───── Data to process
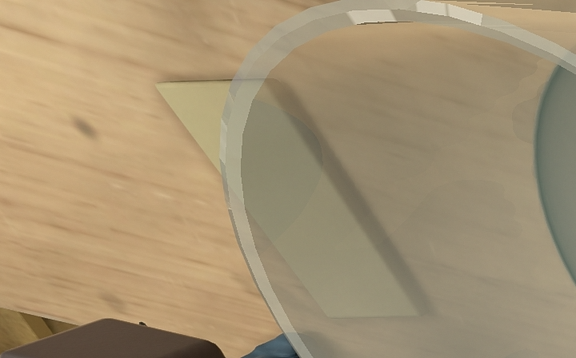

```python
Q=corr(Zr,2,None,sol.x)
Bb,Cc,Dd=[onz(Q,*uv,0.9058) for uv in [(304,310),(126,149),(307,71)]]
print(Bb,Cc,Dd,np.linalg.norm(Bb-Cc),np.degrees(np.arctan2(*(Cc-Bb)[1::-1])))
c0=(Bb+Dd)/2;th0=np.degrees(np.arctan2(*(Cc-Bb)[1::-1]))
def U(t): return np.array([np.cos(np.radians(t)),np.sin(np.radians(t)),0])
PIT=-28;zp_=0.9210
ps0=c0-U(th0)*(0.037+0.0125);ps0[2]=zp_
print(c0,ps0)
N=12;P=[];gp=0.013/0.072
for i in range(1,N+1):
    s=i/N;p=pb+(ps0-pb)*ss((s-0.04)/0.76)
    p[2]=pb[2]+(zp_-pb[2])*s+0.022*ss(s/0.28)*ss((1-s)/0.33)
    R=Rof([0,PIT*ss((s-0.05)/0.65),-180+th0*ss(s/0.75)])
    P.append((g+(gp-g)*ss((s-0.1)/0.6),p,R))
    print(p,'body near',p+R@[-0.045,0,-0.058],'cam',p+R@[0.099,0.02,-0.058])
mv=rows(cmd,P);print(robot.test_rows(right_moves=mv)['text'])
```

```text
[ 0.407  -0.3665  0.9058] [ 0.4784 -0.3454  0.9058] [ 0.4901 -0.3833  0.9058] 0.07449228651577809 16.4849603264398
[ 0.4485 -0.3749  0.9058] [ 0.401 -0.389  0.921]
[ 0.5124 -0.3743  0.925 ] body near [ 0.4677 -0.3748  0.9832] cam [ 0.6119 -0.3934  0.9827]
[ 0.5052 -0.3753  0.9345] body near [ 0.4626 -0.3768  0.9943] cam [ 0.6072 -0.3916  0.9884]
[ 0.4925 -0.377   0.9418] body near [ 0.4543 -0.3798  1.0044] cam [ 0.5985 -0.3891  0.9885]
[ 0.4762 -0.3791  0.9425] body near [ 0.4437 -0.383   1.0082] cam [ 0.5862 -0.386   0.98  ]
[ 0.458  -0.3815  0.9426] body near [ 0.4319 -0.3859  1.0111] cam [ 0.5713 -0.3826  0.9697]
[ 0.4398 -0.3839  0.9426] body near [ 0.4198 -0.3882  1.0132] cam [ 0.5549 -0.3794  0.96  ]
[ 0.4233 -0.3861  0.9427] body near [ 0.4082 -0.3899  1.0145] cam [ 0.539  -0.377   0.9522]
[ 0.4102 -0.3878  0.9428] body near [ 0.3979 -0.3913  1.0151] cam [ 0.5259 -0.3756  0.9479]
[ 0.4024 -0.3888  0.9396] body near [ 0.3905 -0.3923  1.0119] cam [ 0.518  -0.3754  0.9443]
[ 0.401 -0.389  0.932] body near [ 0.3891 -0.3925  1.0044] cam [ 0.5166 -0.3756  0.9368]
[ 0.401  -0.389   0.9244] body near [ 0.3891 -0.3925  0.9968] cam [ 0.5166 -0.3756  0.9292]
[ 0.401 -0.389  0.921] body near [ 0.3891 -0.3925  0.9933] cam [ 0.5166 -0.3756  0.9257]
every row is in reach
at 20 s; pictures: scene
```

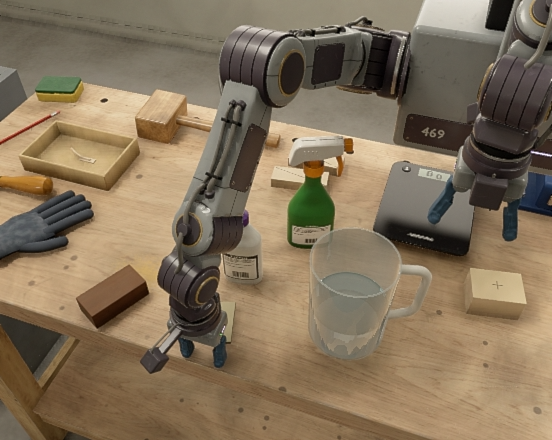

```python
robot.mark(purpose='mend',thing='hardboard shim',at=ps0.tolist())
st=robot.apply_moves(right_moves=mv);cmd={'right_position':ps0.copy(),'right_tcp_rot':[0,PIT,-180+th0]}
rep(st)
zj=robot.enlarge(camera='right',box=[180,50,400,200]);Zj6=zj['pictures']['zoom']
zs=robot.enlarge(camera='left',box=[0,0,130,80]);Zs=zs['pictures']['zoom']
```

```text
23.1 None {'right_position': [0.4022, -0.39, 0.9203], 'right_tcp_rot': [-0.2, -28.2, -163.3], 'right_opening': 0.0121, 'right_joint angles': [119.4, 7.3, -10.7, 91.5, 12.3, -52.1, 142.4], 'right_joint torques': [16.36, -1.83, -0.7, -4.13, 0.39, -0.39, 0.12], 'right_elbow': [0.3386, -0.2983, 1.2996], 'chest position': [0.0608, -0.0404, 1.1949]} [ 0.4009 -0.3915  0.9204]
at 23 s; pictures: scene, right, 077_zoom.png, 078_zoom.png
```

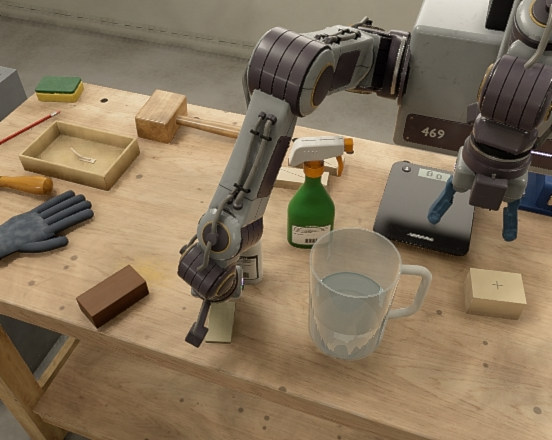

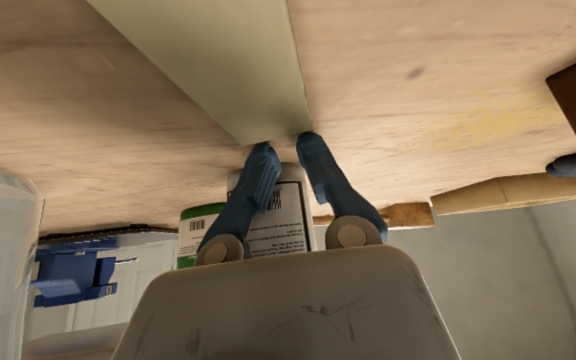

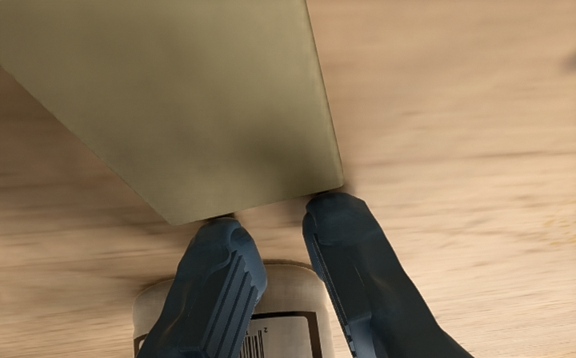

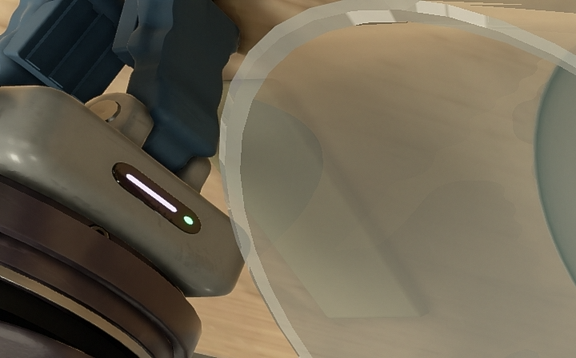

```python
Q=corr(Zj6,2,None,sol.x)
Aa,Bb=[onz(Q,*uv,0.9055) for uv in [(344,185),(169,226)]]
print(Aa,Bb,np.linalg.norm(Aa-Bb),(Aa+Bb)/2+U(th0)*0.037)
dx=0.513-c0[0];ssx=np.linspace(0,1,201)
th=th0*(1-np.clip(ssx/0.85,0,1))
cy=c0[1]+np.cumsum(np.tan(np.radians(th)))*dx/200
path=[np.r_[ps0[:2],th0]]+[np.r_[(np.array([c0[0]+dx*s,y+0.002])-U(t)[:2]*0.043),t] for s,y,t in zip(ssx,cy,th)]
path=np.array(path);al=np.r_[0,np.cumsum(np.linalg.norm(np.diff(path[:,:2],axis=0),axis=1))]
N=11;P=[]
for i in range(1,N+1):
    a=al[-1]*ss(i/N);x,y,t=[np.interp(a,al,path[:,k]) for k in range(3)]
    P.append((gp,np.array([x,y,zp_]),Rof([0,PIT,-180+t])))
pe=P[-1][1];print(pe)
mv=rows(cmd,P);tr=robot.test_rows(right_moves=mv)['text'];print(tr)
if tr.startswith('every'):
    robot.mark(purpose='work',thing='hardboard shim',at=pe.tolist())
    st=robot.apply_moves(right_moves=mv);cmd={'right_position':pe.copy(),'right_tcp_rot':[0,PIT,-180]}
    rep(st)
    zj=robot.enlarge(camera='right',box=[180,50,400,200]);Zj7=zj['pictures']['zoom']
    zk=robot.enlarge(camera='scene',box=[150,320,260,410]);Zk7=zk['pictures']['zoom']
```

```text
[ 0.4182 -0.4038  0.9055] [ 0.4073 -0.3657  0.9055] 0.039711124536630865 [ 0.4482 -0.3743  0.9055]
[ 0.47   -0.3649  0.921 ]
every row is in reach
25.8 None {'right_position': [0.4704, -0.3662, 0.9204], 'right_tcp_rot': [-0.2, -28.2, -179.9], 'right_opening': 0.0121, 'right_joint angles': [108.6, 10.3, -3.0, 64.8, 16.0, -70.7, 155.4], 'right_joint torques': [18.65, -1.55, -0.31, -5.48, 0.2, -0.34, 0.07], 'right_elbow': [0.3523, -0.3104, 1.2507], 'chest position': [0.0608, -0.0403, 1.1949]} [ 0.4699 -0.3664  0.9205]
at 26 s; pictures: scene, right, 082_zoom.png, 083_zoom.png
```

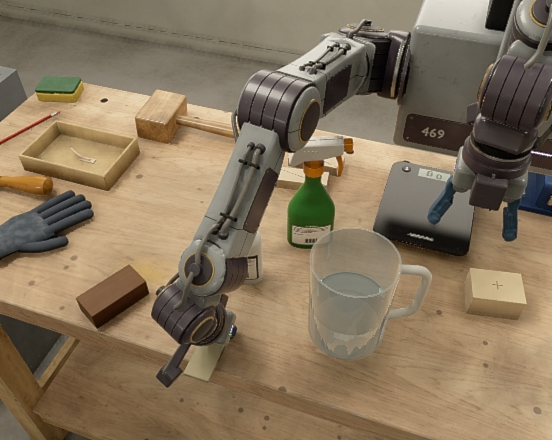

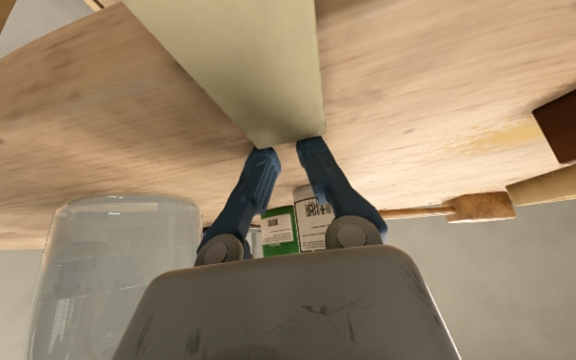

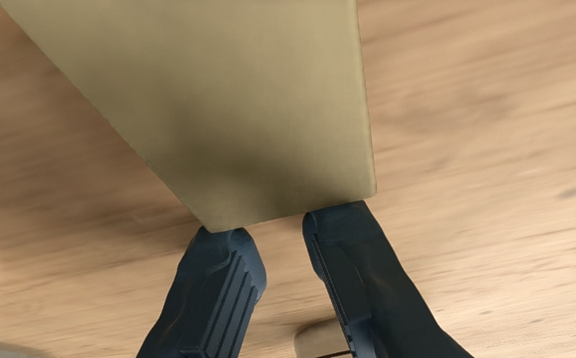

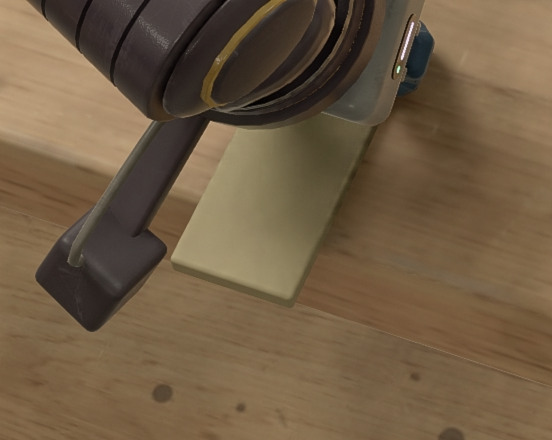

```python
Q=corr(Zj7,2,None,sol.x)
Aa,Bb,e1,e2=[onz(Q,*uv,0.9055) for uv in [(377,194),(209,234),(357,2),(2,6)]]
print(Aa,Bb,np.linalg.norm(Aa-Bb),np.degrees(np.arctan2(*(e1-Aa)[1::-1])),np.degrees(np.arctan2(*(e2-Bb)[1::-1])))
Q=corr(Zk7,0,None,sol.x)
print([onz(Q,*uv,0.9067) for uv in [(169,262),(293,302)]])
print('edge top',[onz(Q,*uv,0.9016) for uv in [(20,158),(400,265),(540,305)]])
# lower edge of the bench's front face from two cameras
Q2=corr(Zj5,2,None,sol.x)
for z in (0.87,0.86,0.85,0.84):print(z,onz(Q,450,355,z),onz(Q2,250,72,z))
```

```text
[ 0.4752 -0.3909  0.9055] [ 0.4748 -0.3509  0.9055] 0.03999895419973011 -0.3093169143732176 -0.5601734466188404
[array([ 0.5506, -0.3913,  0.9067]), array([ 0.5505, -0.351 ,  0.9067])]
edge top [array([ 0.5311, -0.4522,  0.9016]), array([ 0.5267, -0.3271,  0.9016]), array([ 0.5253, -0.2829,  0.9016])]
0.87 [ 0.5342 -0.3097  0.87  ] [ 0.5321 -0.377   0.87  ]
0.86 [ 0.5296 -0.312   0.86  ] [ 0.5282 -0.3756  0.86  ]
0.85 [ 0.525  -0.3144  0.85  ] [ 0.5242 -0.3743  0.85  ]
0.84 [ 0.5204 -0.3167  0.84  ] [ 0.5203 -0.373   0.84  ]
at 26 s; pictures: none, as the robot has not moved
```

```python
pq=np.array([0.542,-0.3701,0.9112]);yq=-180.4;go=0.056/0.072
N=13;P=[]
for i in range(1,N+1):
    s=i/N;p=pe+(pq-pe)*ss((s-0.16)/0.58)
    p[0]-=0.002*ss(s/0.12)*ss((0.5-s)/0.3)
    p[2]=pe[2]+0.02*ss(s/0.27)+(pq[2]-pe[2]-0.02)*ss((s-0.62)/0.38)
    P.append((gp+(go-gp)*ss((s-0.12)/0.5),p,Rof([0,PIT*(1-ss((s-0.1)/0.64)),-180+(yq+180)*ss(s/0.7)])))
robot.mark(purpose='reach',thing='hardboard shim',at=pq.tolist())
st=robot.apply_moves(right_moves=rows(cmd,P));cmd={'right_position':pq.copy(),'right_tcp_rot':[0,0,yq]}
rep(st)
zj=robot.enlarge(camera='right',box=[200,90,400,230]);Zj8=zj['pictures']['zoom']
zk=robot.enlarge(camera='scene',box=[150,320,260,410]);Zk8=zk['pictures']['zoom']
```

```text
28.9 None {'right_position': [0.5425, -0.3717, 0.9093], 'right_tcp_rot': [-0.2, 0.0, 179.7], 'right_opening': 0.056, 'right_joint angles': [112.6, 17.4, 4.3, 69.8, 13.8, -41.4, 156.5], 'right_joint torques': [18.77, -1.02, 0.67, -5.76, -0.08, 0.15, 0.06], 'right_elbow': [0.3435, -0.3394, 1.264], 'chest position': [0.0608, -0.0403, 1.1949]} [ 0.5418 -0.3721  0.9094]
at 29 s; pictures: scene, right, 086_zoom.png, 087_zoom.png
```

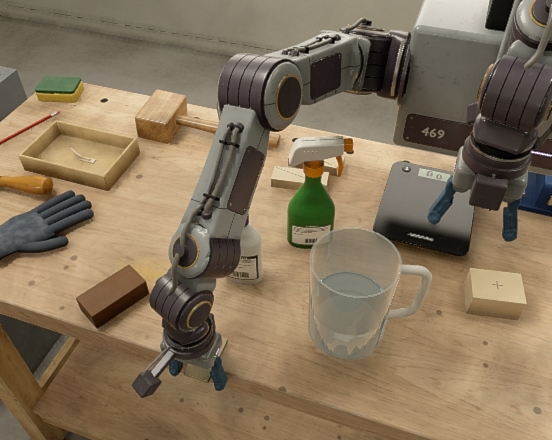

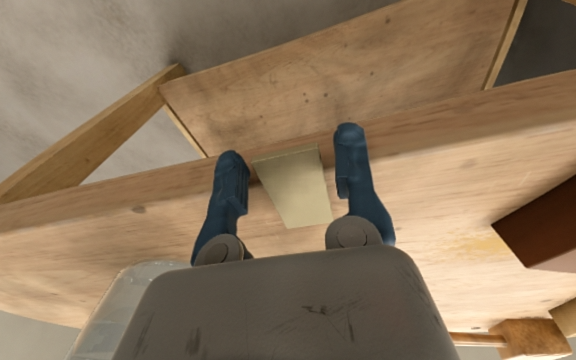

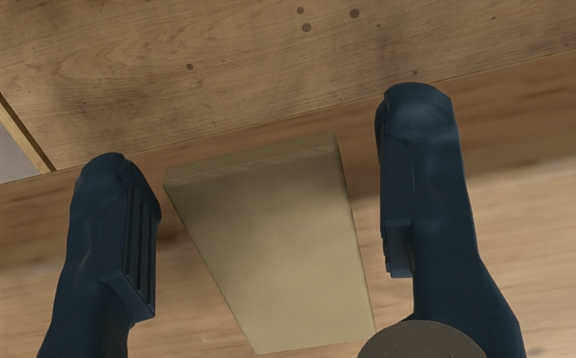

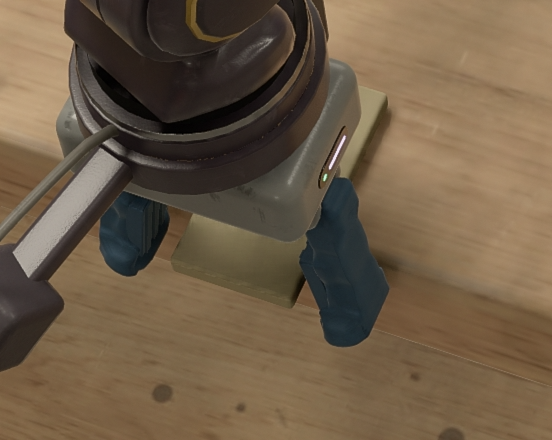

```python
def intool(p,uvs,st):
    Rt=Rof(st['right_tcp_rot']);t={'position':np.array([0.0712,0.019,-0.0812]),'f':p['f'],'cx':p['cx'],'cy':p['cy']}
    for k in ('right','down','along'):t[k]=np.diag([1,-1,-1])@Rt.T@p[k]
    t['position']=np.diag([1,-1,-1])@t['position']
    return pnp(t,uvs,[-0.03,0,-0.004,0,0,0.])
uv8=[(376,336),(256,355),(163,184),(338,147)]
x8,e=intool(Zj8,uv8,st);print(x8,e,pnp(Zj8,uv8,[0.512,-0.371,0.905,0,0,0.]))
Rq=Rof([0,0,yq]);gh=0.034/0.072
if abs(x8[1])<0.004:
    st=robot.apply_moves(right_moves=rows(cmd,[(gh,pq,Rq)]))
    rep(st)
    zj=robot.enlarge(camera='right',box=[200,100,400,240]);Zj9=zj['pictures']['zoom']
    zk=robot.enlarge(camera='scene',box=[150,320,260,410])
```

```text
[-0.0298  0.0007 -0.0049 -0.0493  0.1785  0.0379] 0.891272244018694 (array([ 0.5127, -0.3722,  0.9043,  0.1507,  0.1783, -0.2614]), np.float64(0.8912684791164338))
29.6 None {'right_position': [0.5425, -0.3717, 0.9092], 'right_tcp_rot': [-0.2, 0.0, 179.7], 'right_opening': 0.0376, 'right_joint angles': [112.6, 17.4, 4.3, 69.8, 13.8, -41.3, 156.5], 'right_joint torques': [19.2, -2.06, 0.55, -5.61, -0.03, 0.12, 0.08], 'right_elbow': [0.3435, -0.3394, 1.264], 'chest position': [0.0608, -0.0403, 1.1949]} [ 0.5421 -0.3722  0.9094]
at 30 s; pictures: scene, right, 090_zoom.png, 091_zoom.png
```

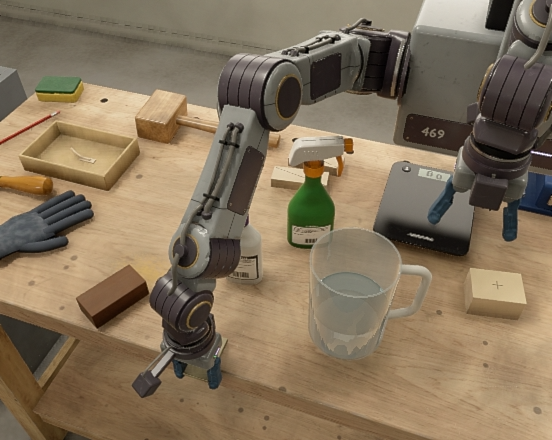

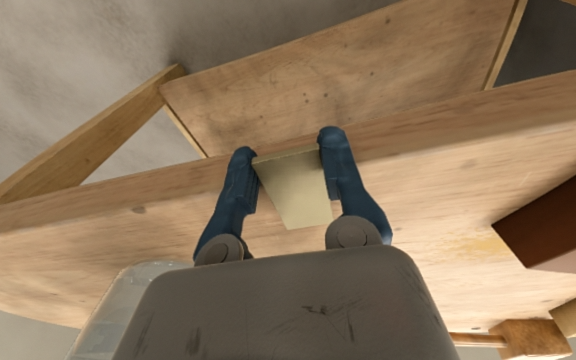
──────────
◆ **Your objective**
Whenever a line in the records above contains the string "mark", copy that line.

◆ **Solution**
robot.mark(purpose='mend',thing='hardboard shim',at=ps0.tolist())
    robot.mark(purpose='work',thing='hardboard shim',at=pe.tolist())
robot.mark(purpose='reach',thing='hardboard shim',at=pq.tolist())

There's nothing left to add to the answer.